Now that’s what was wrong!

I kept being a story teller. I love to tell friends and acquaintances about fun experiences I had. I love to tell it in a way that people feel the way I felt. I raise my voice for drama, articulate with hands, put emphasis on little details. Like that one time, I had a flight stopover of 12 hours in New York and left the airport. I saw a lot of Manhattan that afternoon and almost missed my flight back home if it wasn’t for a nice rickshaw driver who drove me to my airport shuttle bus as fast as he could via Times Square. I didn’t have enough dollars left to pay the fair price but it was alright for him.
I’d tell you the story in more details if I’d be talking to you right now…
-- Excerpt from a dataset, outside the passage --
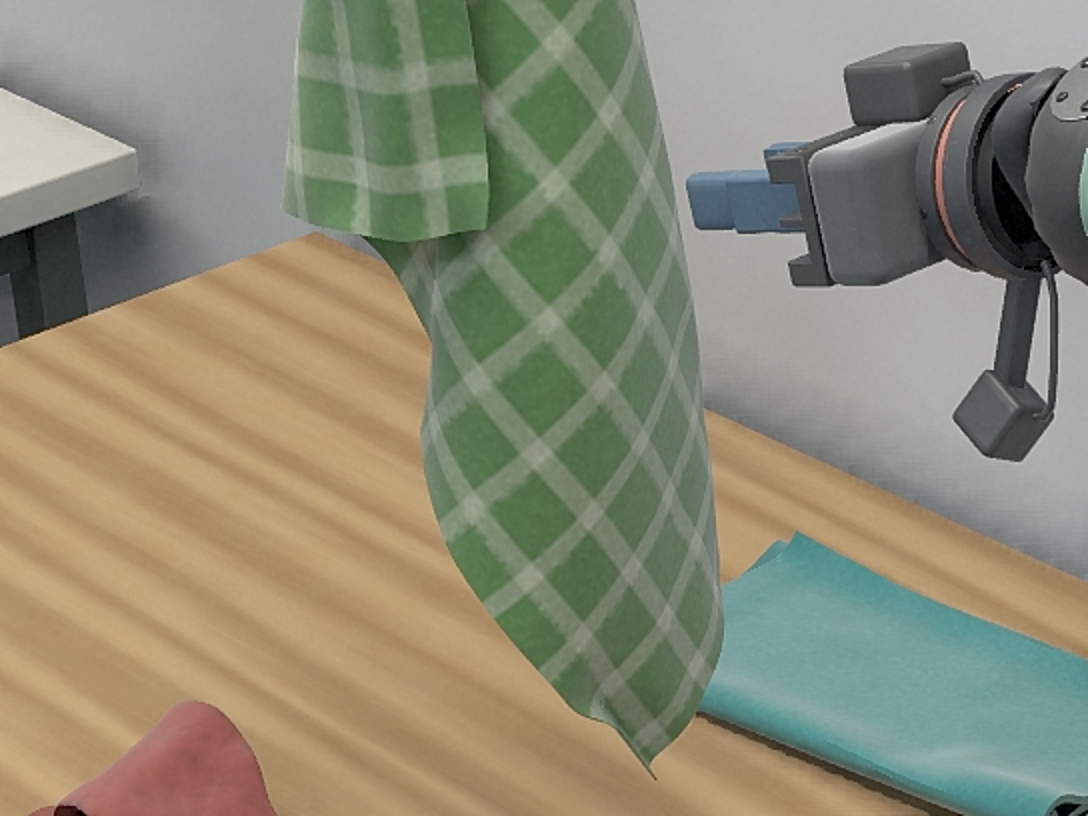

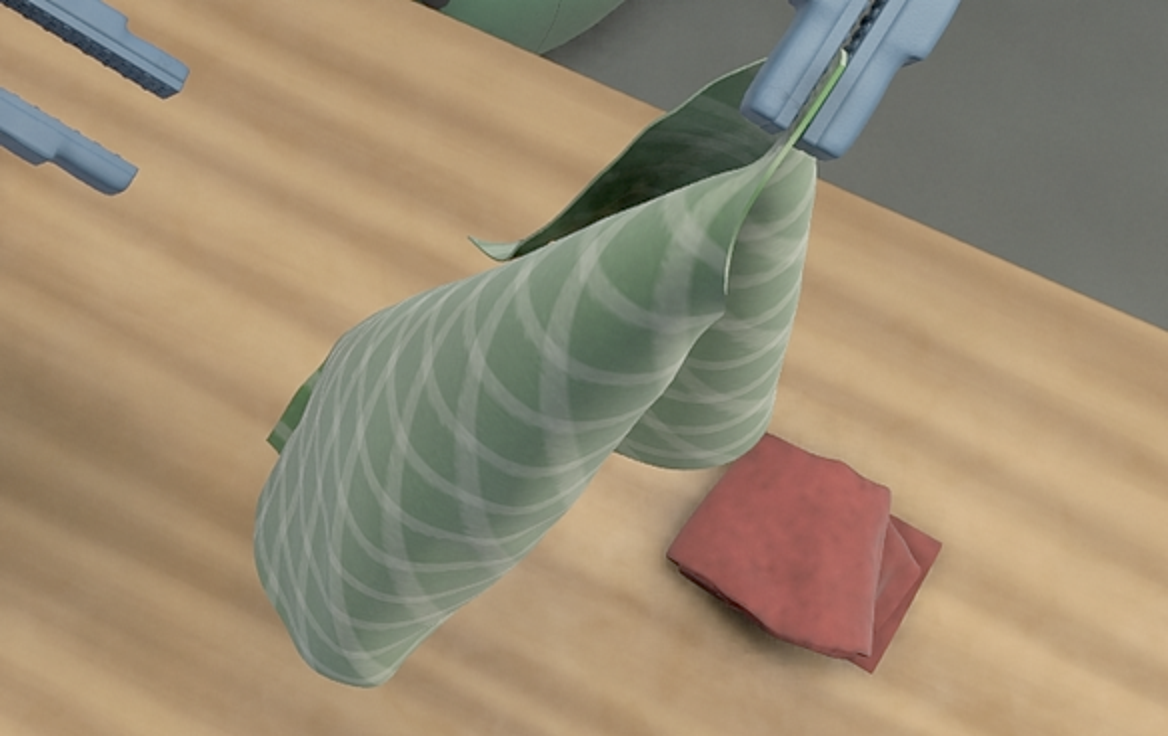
Anyway, there I was. I had let seven years pass without typing a single word to reach my one in a lifetime goal. Instead, I studied something I hated. That was wrong! 
So I sat down immediately and spent 3 months in a row using my semester break to write down my most favorite story I had ever invented.
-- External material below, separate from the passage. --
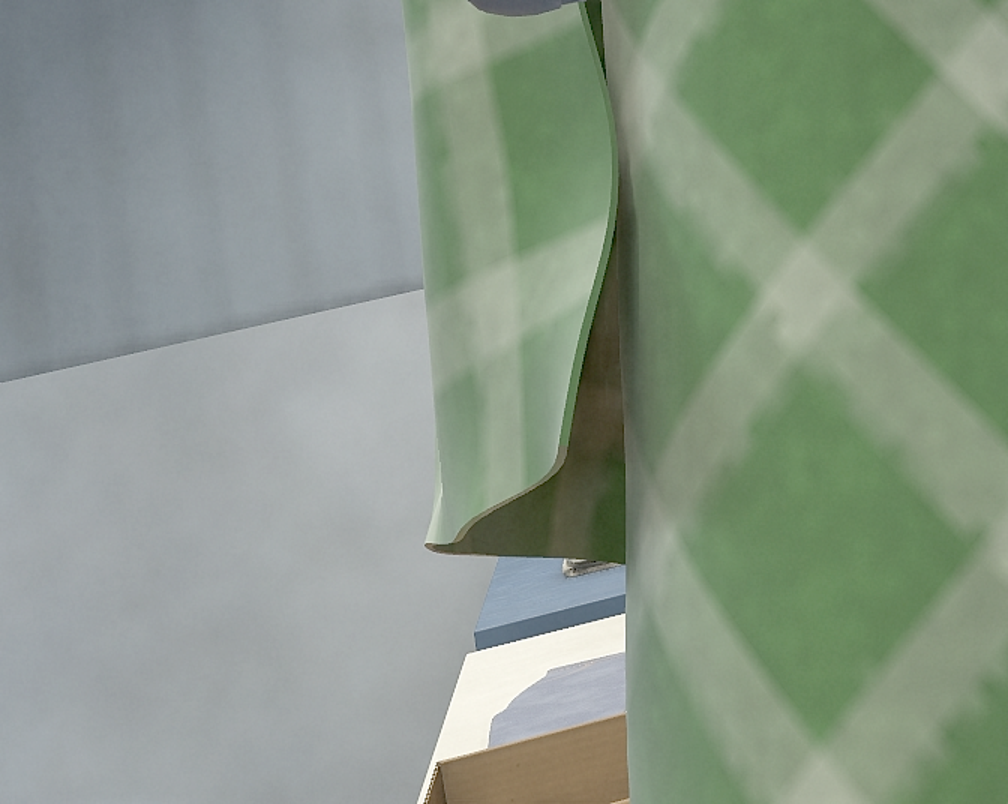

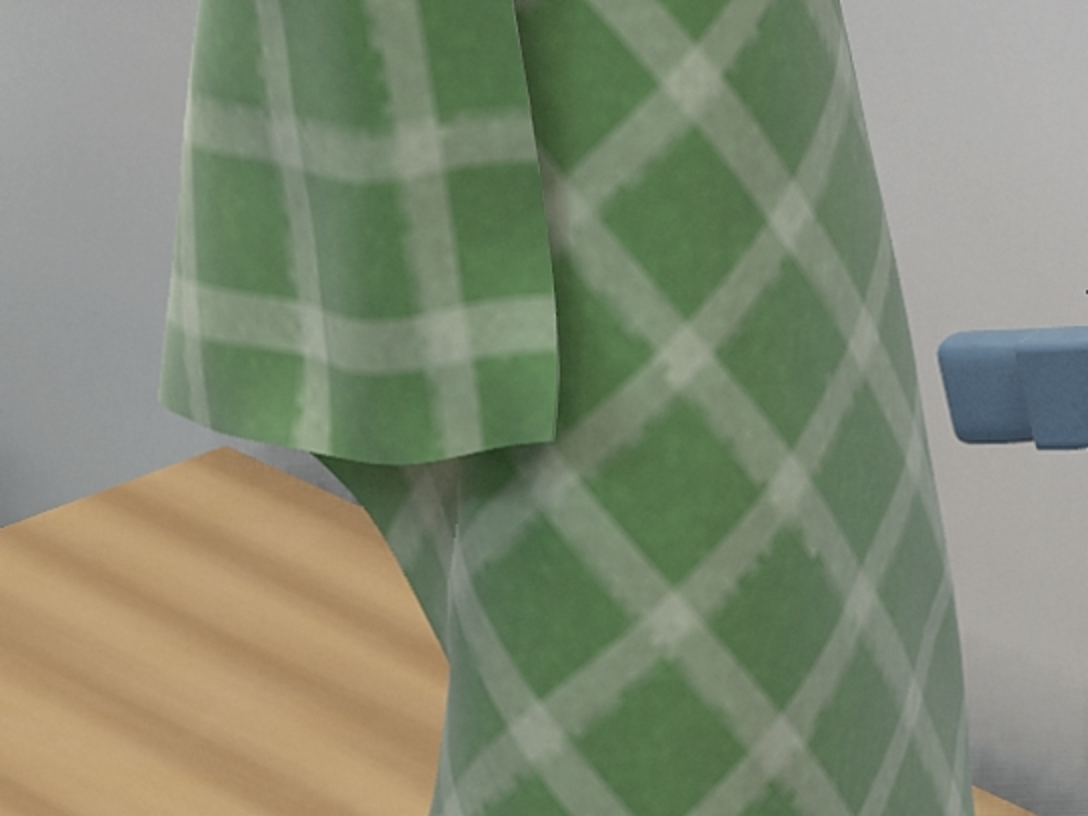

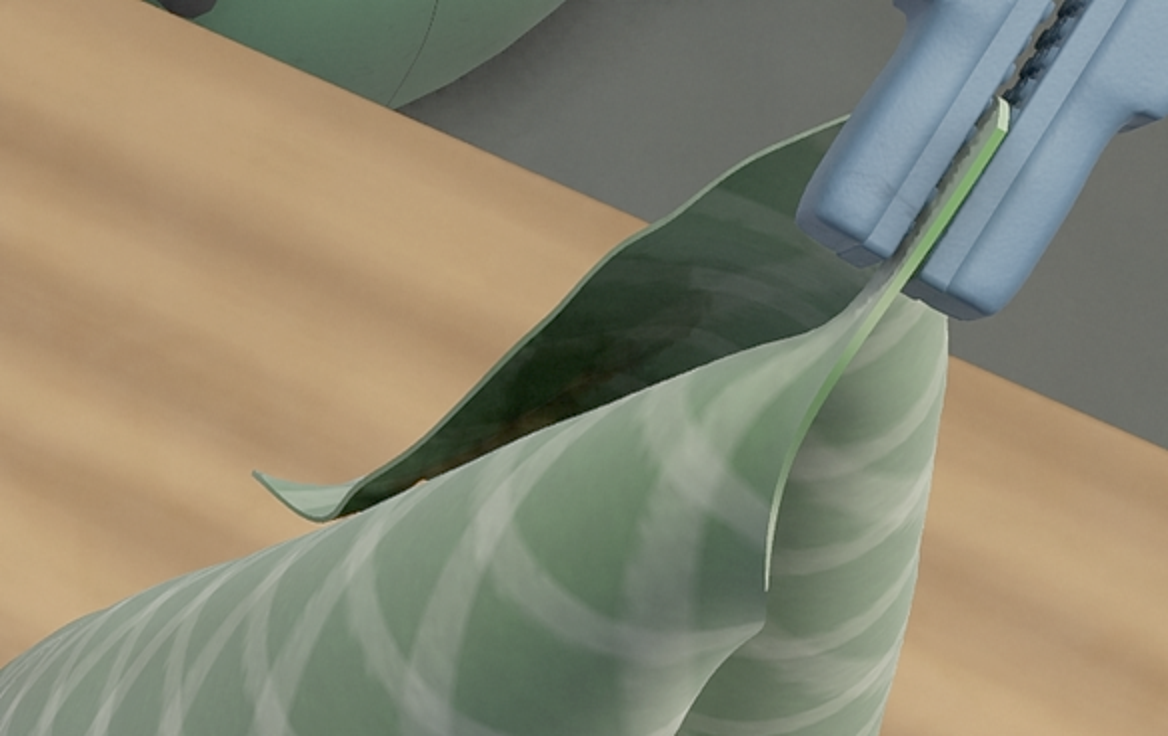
When semester break was over I kept on studying, but I wasn’t done with the manuscript. It didn’t make things better, but worse.
Literally, every single day at uni was choking me and pushing me into a heavy depression. I was wasting my time in life. I could not possibly die at some point not having finished that novel.

So well. I dropped out of master’s degree without finding a job with my bachelor’s. And since march, I’m sitting in front of my computer typing my novel.

You might think I don’t do anything. I waste my parents’ money (they know, btw. They don’t say anything negative, but would prefer if I’d study instead). I have a lot of free time and so on.

Truth is, I never felt as good, meaningful and accomplishing ever before in my life. I have this dream and I have to make it real.

I don’t know what’s coming afterwards. I hopefully find a job at some point, once I succeeded here.

And my novel? It’s almost done. And trust me, it will be good!